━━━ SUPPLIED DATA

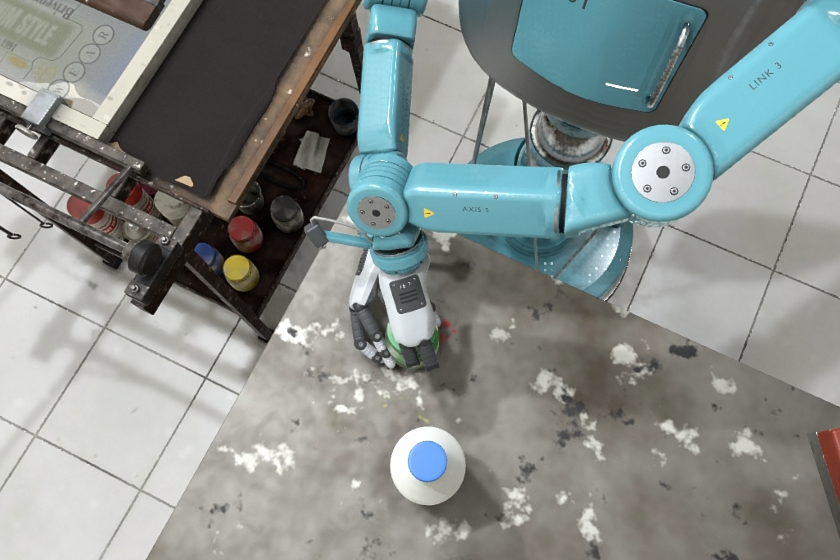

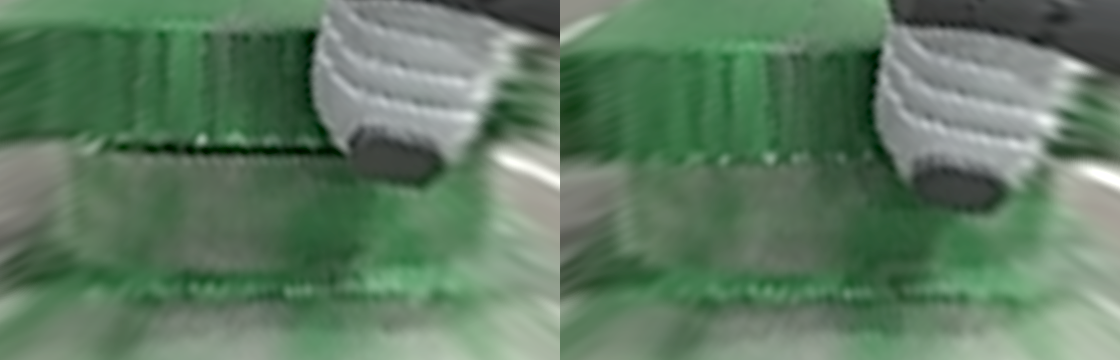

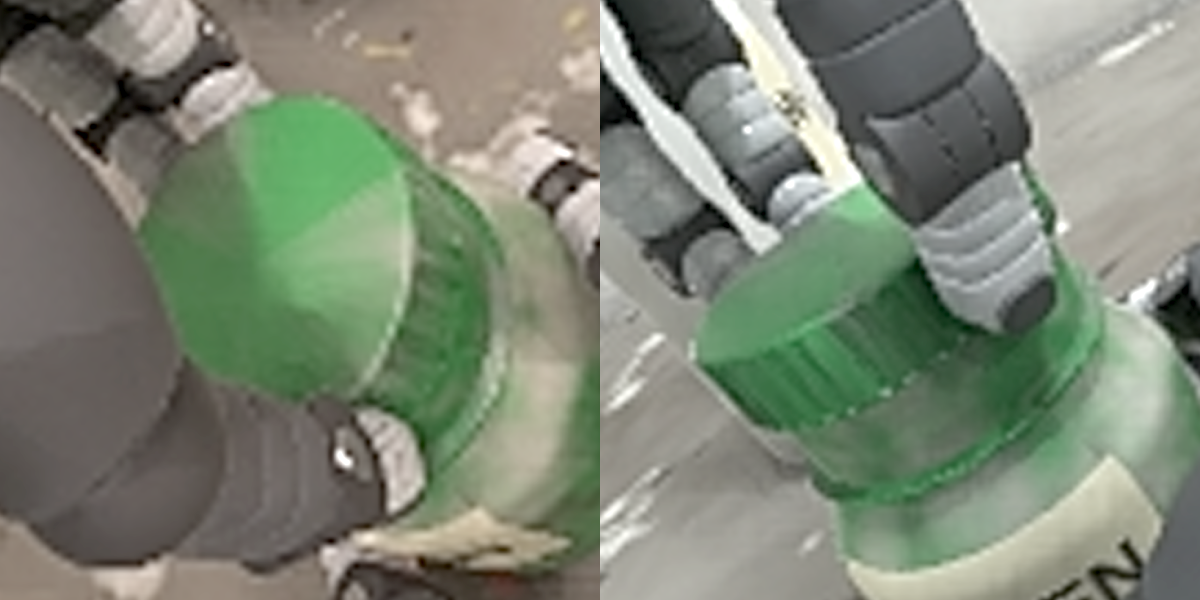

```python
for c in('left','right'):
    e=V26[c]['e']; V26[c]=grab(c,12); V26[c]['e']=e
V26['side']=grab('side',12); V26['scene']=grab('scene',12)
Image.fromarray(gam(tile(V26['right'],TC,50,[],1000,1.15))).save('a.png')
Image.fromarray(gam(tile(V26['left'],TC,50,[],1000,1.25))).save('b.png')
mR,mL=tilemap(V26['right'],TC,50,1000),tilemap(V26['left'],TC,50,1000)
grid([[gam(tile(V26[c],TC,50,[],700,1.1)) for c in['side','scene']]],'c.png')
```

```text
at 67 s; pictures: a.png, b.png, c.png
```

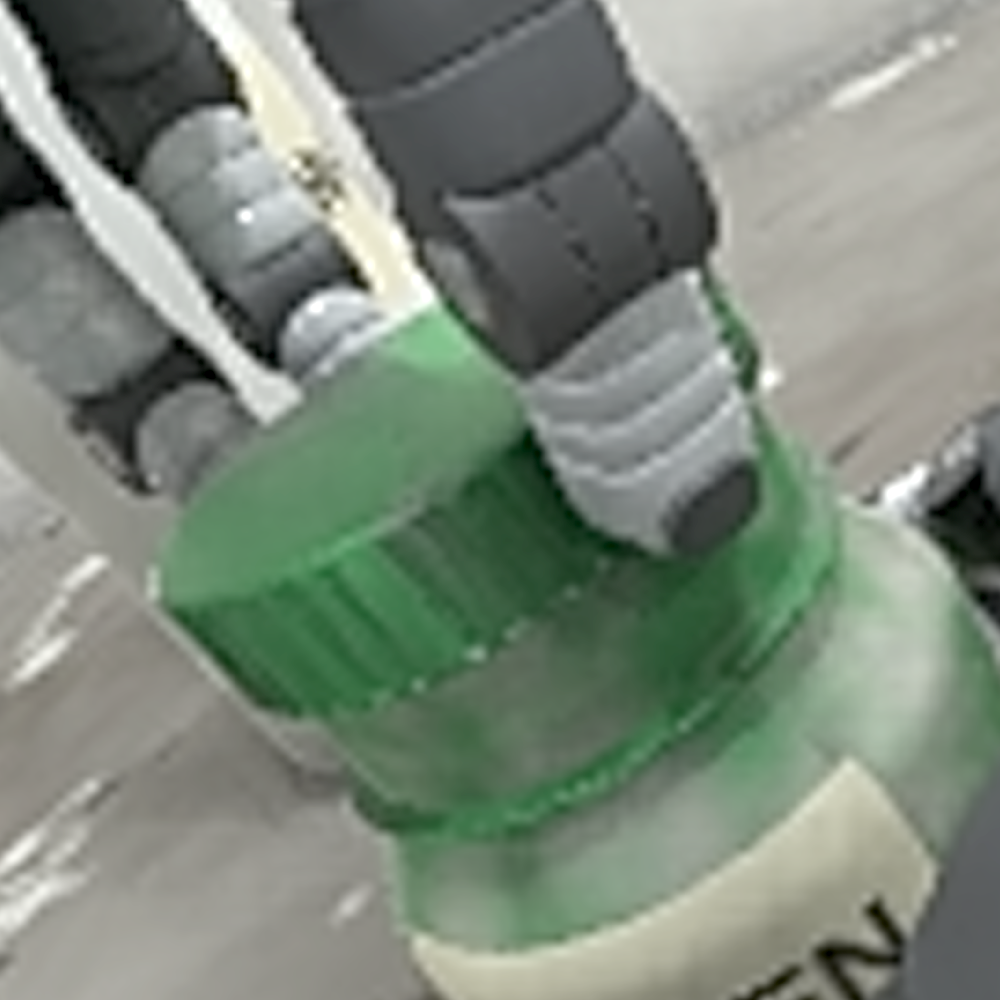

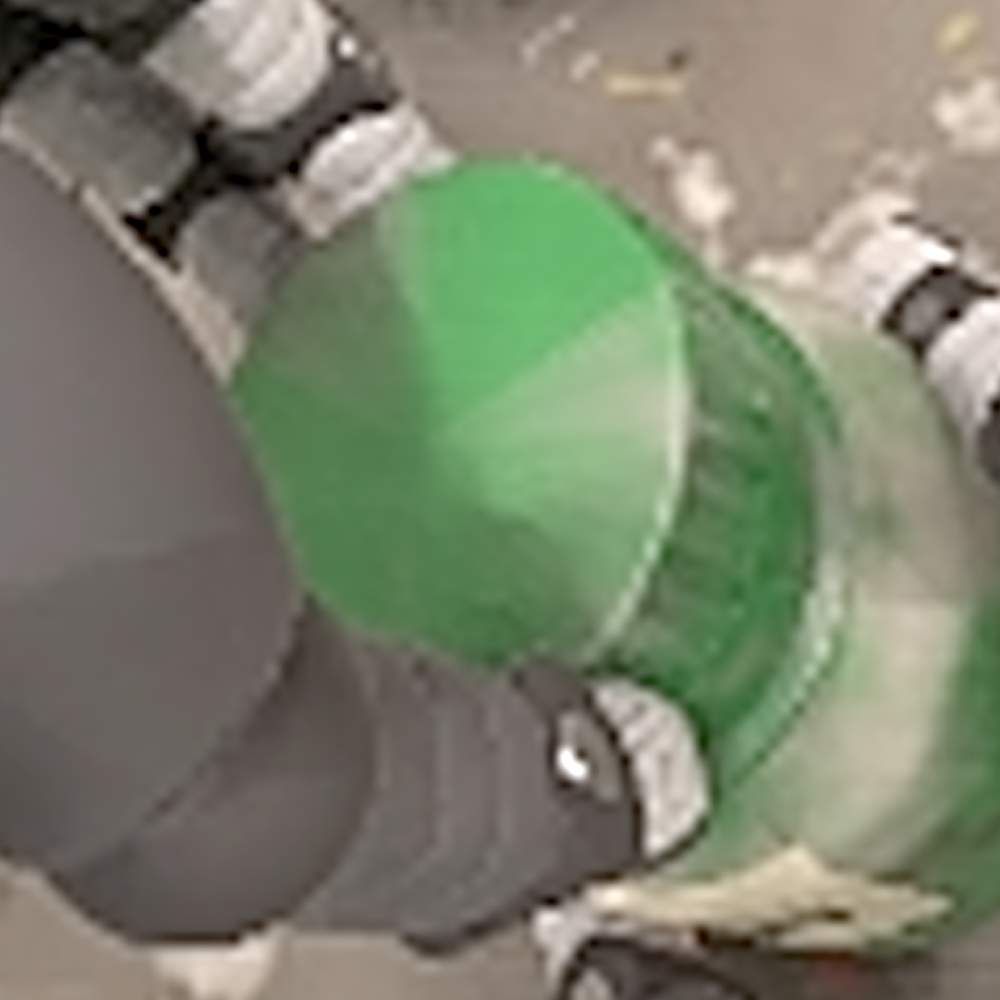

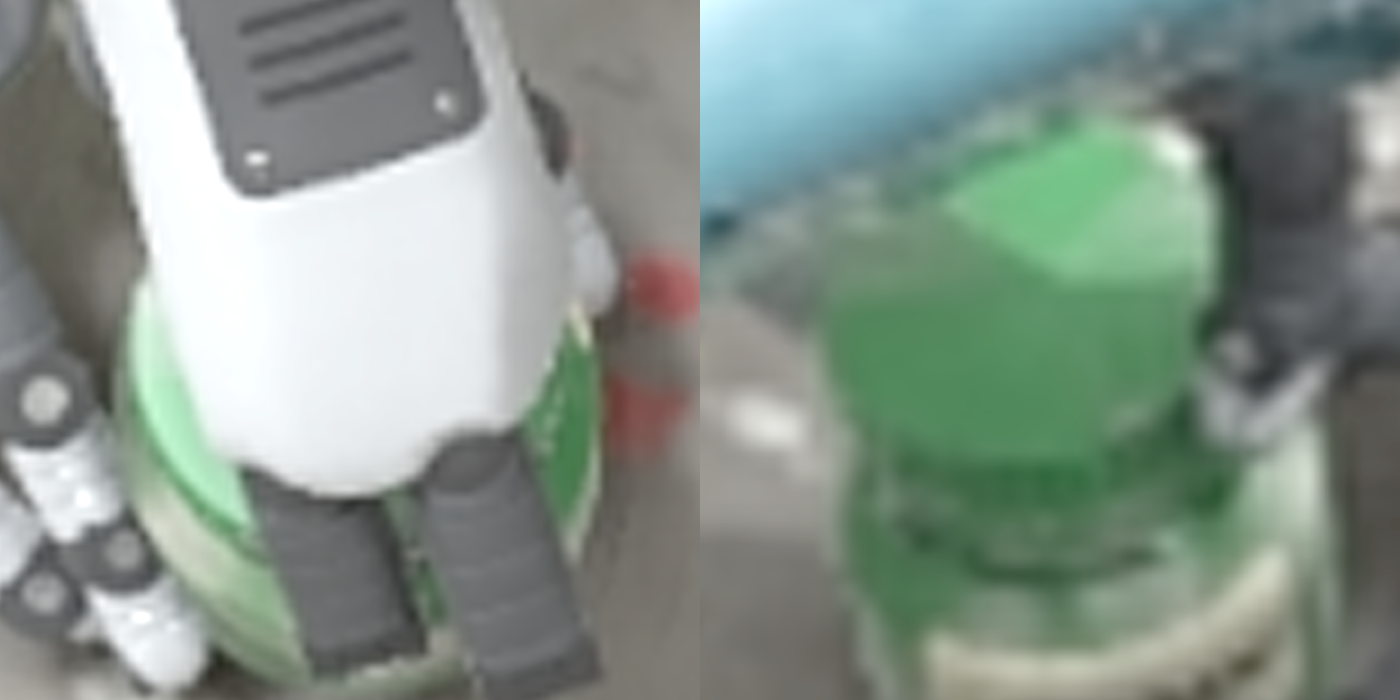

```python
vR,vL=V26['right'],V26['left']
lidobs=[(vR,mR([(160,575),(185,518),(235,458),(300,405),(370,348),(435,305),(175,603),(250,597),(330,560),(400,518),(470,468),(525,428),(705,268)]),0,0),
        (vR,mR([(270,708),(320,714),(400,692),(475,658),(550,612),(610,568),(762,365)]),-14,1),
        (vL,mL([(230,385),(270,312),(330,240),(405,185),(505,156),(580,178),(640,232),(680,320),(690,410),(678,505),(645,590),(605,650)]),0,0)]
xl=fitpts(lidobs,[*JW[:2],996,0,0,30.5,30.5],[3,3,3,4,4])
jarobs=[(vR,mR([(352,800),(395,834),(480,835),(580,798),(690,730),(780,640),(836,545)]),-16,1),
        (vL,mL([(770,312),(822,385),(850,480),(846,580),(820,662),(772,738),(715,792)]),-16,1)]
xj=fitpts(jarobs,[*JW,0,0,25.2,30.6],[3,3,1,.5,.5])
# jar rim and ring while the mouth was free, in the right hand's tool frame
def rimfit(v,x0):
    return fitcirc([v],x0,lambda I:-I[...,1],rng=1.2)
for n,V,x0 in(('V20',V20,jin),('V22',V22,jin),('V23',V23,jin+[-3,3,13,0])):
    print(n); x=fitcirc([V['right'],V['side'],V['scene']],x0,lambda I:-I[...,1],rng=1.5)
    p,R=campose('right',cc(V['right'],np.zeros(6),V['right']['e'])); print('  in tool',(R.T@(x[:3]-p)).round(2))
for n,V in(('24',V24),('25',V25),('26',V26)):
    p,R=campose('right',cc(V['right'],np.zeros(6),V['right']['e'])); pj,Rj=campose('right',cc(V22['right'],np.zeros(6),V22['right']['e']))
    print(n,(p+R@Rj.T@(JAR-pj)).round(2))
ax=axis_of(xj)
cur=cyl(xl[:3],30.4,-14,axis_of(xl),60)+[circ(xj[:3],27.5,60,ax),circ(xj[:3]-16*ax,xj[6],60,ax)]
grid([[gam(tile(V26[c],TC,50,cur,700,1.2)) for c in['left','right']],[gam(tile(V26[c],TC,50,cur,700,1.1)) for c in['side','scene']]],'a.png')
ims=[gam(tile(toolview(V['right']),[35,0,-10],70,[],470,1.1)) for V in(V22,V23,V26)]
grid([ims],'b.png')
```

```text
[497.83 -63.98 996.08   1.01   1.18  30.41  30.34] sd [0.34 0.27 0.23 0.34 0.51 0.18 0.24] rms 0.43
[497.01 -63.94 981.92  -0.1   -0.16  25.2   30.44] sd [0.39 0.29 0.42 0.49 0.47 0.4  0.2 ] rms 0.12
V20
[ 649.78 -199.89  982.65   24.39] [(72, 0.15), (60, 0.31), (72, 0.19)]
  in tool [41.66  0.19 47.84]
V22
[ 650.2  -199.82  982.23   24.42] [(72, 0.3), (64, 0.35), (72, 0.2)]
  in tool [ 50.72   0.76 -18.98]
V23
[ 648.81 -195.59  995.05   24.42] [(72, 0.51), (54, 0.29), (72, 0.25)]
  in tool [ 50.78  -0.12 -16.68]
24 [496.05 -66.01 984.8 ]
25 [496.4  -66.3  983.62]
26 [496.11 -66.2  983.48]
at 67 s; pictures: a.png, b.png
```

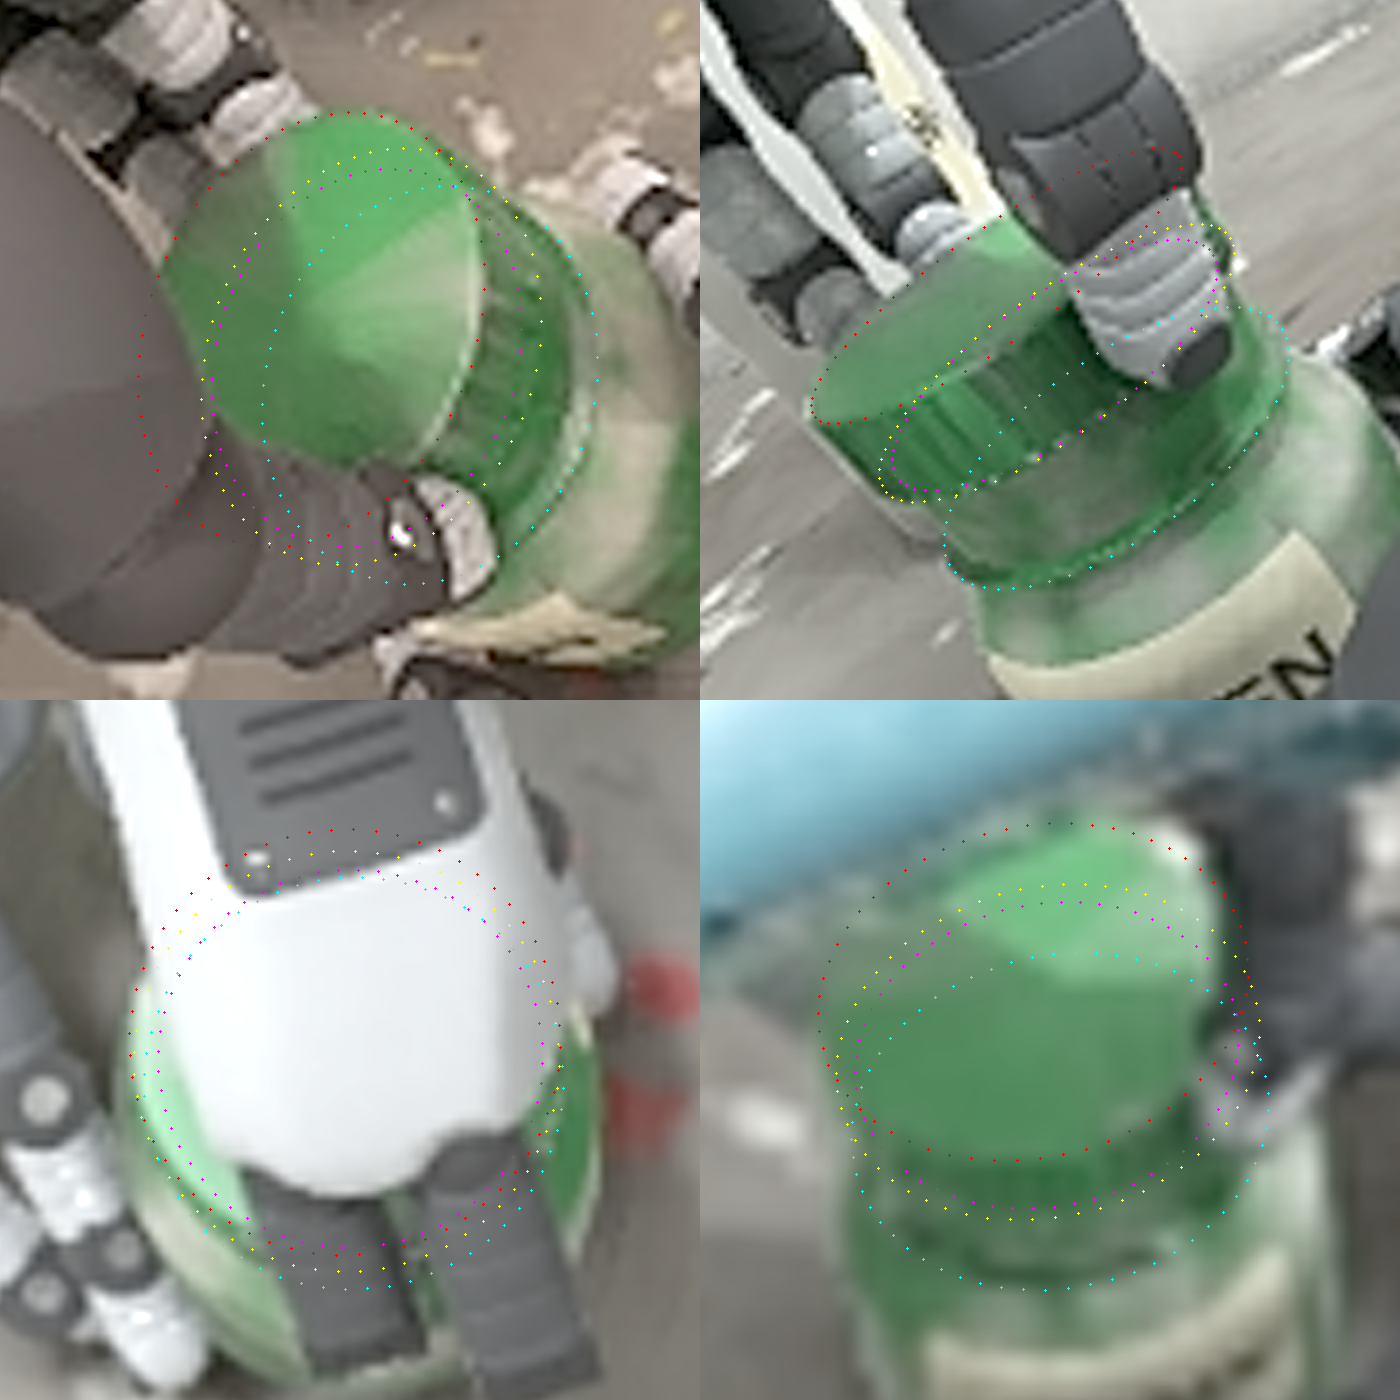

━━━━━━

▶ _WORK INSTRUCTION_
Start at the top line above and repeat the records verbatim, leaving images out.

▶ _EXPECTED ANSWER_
```python
for c in('left','right'):
    e=V26[c]['e']; V26[c]=grab(c,12); V26[c]['e']=e
V26['side']=grab('side',12); V26['scene']=grab('scene',12)
Image.fromarray(gam(tile(V26['right'],TC,50,[],1000,1.15))).save('a.png')
Image.fromarray(gam(tile(V26['left'],TC,50,[],1000,1.25))).save('b.png')
mR,mL=tilemap(V26['right'],TC,50,1000),tilemap(V26['left'],TC,50,1000)
grid([[gam(tile(V26[c],TC,50,[],700,1.1)) for c in['side','scene']]],'c.png')
```

```text
at 67 s; pictures: a.png, b.png, c.png
```




```python
vR,vL=V26['right'],V26['left']
lidobs=[(vR,mR([(160,575),(185,518),(235,458),(300,405),(370,348),(435,305),(175,603),(250,597),(330,560),(400,518),(470,468),(525,428),(705,268)]),0,0),
        (vR,mR([(270,708),(320,714),(400,692),(475,658),(550,612),(610,568),(762,365)]),-14,1),
        (vL,mL([(230,385),(270,312),(330,240),(405,185),(505,156),(580,178),(640,232),(680,320),(690,410),(678,505),(645,590),(605,650)]),0,0)]
xl=fitpts(lidobs,[*JW[:2],996,0,0,30.5,30.5],[3,3,3,4,4])
jarobs=[(vR,mR([(352,800),(395,834),(480,835),(580,798),(690,730),(780,640),(836,545)]),-16,1),
        (vL,mL([(770,312),(822,385),(850,480),(846,580),(820,662),(772,738),(715,792)]),-16,1)]
xj=fitpts(jarobs,[*JW,0,0,25.2,30.6],[3,3,1,.5,.5])
# jar rim and ring while the mouth was free, in the right hand's tool frame
def rimfit(v,x0):
    return fitcirc([v],x0,lambda I:-I[...,1],rng=1.2)
for n,V,x0 in(('V20',V20,jin),('V22',V22,jin),('V23',V23,jin+[-3,3,13,0])):
    print(n); x=fitcirc([V['right'],V['side'],V['scene']],x0,lambda I:-I[...,1],rng=1.5)
    p,R=campose('right',cc(V['right'],np.zeros(6),V['right']['e'])); print('  in tool',(R.T@(x[:3]-p)).round(2))
for n,V in(('24',V24),('25',V25),('26',V26)):
    p,R=campose('right',cc(V['right'],np.zeros(6),V['right']['e'])); pj,Rj=campose('right',cc(V22['right'],np.zeros(6),V22['right']['e']))
    print(n,(p+R@Rj.T@(JAR-pj)).round(2))
ax=axis_of(xj)
cur=cyl(xl[:3],30.4,-14,axis_of(xl),60)+[circ(xj[:3],27.5,60,ax),circ(xj[:3]-16*ax,xj[6],60,ax)]
grid([[gam(tile(V26[c],TC,50,cur,700,1.2)) for c in['left','right']],[gam(tile(V26[c],TC,50,cur,700,1.1)) for c in['side','scene']]],'a.png')
ims=[gam(tile(toolview(V['right']),[35,0,-10],70,[],470,1.1)) for V in(V22,V23,V26)]
grid([ims],'b.png')
```

```text
[497.83 -63.98 996.08   1.01   1.18  30.41  30.34] sd [0.34 0.27 0.23 0.34 0.51 0.18 0.24] rms 0.43
[497.01 -63.94 981.92  -0.1   -0.16  25.2   30.44] sd [0.39 0.29 0.42 0.49 0.47 0.4  0.2 ] rms 0.12
V20
[ 649.78 -199.89  982.65   24.39] [(72, 0.15), (60, 0.31), (72, 0.19)]
  in tool [41.66  0.19 47.84]
V22
[ 650.2  -199.82  982.23   24.42] [(72, 0.3), (64, 0.35), (72, 0.2)]
  in tool [ 50.72   0.76 -18.98]
V23
[ 648.81 -195.59  995.05   24.42] [(72, 0.51), (54, 0.29), (72, 0.25)]
  in tool [ 50.78  -0.12 -16.68]
24 [496.05 -66.01 984.8 ]
25 [496.4  -66.3  983.62]
26 [496.11 -66.2  983.48]
at 67 s; pictures: a.png, b.png
```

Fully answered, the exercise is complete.